The magnetic tunnel junction layer 300 may include a fixed layer 310 having a fixed magnetization direction, a tunnel barrier layer 320 and a free layer 330 having a changeable magnetization direction. The tunnel barrier layer 320 is disposed between the free layer 330 and the fixed layer 310. The fixed layer 310, the tunnel barrier layer 320, and the free layer 330 are sequentially stacked over the lower electrode layer 200. The magnetization direction of the free layer 330 may be changed by a magnetic field that is formed between the lower electrode 220 and an upper electrode 520. The upper electrode 520 is shown in FIG. 6. The fixed layer 310 and the free layer 330 may include a material having an interface perpendicular magnetic anisotropy. The interface perpendicular magnetic anisotropy refers to a phenomenon that a magnetic layer having intrinsic horizontal magnetization characteristics comes to have a vertical magnetization direction due to the influence from the interface with another layer which is adjacent to the magnetic layer. Here, the intrinsic horizontal magnetization characteristic refers to the characteristics that the magnetic layer has a magnetization direction which is parallel to the widest surface of the magnetic layer in the absence of an external factor. For example, when a magnetic layer having intrinsic horizontal magnetization characteristics is formed over a substrate and there are no external factors, the magnetization direction of the magnetic layer may be substantially parallel to the top surface of the substrate.

In this case, each of the fixed layer 310 and the free layer 330 may include at least one of cobalt (Co), iron (Fe), and nickel (Ni). Also, each of the fixed layer 310 and the free layer 330 may further include at least one of non-magnetic materials including boron (B), zinc (Zn), aluminum (Al), titanium (Ti), ruthenium (Ru), tantalum (Ta), silicon (Si), silver (Ag), gold (Au), platinum (Pt), palladium (Pd), iridium (Ir), carbon (C), and nitrogen (N). For example, each of the fixed layer 310 and the free layer 330 may include CoFe or NiFe, and may further include boron (B). Also, to lower the saturation magnetization amounts of the fixed layer 310 and the free layer 330, each of the fixed layer 310 and the free layer 330 may further include at least one of titanium (Ti), aluminum (Al), silicon (Si), magnesium (Mg), tantalum (Ta), and silicon (Si). However, the materials of the fixed layer 310 and the free layer 330 may not be limited to these. The fixed layer 310 may also be called a reference layer RL or a shift cancellation layer (SCL), and the fixed layer 310 may have a multi-layer structure. The free layer 330 may also be called a storage layer SL.
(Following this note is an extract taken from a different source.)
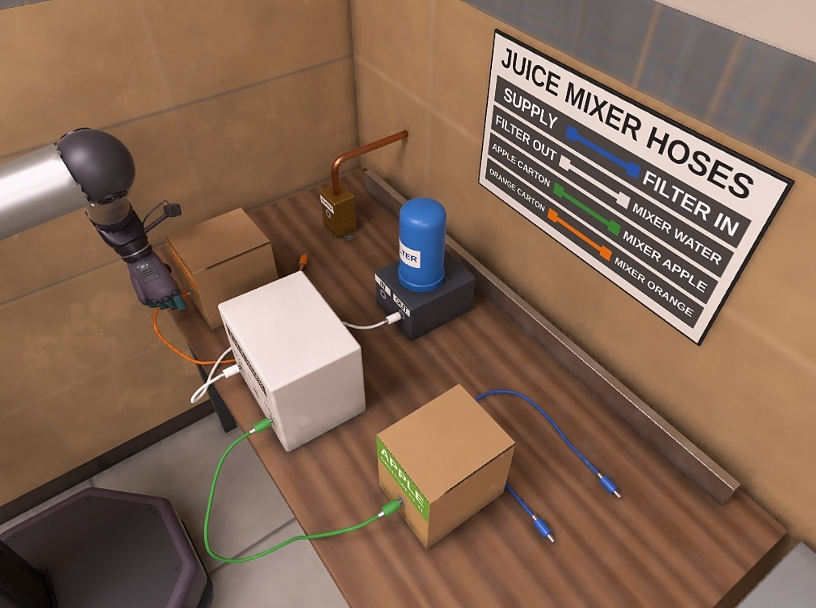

The tunnel barrier layer 320 may include at least one among an oxide of magnesium (Mg), an oxide of titanium (Ti), an oxide of aluminum (Al), an oxide of magnesium-zinc (MgZn), an oxide of magnesium-boron (MgB), a nitride of titanium (Ti), and a nitride of vanadium (V). For example, the tunnel barrier layer 320 may be a single layer of magnesium oxide (MgO). Different from this, the tunnel barrier layer 320 may include a plurality of layers.

Subsequently, an oxide layer 340 may be deposited over the free layer 330. The oxide layer 340 may serve as a capping layer. In this case, the oxide layer 340 may be typically formed of the same material as that of the tunnel barrier layer 320, however, the technical concepts and scope of the present disclosure are not necessarily limited thereto and the oxide layer 340 may be formed of an oxide material. For example, the oxide layer 340 may include at least one oxide material selected from the group including HfO_x, NbO_x, TaO_x, and WO_x. For example, the oxide layer 340 may include a metal oxide selected from the group including RuO, MgO, VO, WO, NbO, TaO, HfO, MoO, GdO, AlO, IrO, and combinations thereof.
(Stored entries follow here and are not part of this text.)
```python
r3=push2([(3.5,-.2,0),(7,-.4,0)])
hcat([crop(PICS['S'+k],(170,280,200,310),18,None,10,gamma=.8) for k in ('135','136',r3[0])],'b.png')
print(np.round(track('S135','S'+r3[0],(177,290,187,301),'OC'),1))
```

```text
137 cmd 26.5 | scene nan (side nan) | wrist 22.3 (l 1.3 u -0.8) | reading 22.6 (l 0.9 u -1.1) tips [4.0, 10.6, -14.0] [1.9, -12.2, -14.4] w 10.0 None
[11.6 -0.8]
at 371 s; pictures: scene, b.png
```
A capping layer 350 may be formed over the oxide layer 340. The capping layer 350 may induce the free layer 330 to have a magnetization direction that is perpendicular to the substrate 100. Accordingly, the free layer 330 may have an interface perpendicular magnetic anisotropy. Also, the capping layer 350 may suppress a phenomenon in which a metal constituting the free layer 330 is lost by being diffused to the outside and may prevent oxidation of the free layer 330. The capping layer 350 may be a multi-layer structure including a metal element, such as ruthenium (Ru), tantalum (Ta), hafnium (Hf), platinum (Pt), molybdenum (Mo), and tungsten (W) and the like, and a non-metal element, such as boron (B).

The electrical resistance of the magnetic tunnel junction layer 300 may depend on the magnetization directions of the fixed layer 310 and the free layer 330. For example, the electrical resistance of the magnetic tunnel junction layer 300 may be much larger when the magnetization directions of the fixed layer 310 and the free layer 330 are anti-parallel to each other than when the magnetization directions of the fixed layer 310 and the free layer 330 are parallel to each other. As a result, the electrical resistance of the magnetic tunnel junction layer 300 may be controlled by changing the magnetization direction of the free layer 330, which may be utilized as a data storage principle in a semiconductor device according to the embodiment of the present disclosure.

A pillar-shaped hard mask layer 400 may be deposited on the top surface of the capping layer 350, and the pillar-shaped hard mask layer 400 may be formed of a dielectric material, such as silicon nitride or silicon oxynitride. The hard mask layer 400 may include at least one of, for example, carbon (C), silicon (Si), copper (Cu), tungsten (W), titanium (Ti), tantalum (Ta) and aluminum (Al), nitrides, oxides, and borides thereof, and metal nitrides (e.g., titanium nitride and tantalum nitride) thereof. The hard mask layer 400 may protect the underlying layers under the process conditions of a subsequent process. By forming the pillar-shaped hard mask layer 400, the magnetic tunnel junction layer 300 may be selectively etched to form a patterned pillar-shaped magnetic tunnel junction layer 300, as described below.

Referring to FIG. 2, the magnetic tunnel junction layer 300 may be selectively etched and patterned by etching the top surface of the process structure shown in FIG. 1. This etching process may be performed by a physical etching process, such as the ion beam etching (IBE) process, or a chemical etching process, such as the reactive ion etching (RIE) process.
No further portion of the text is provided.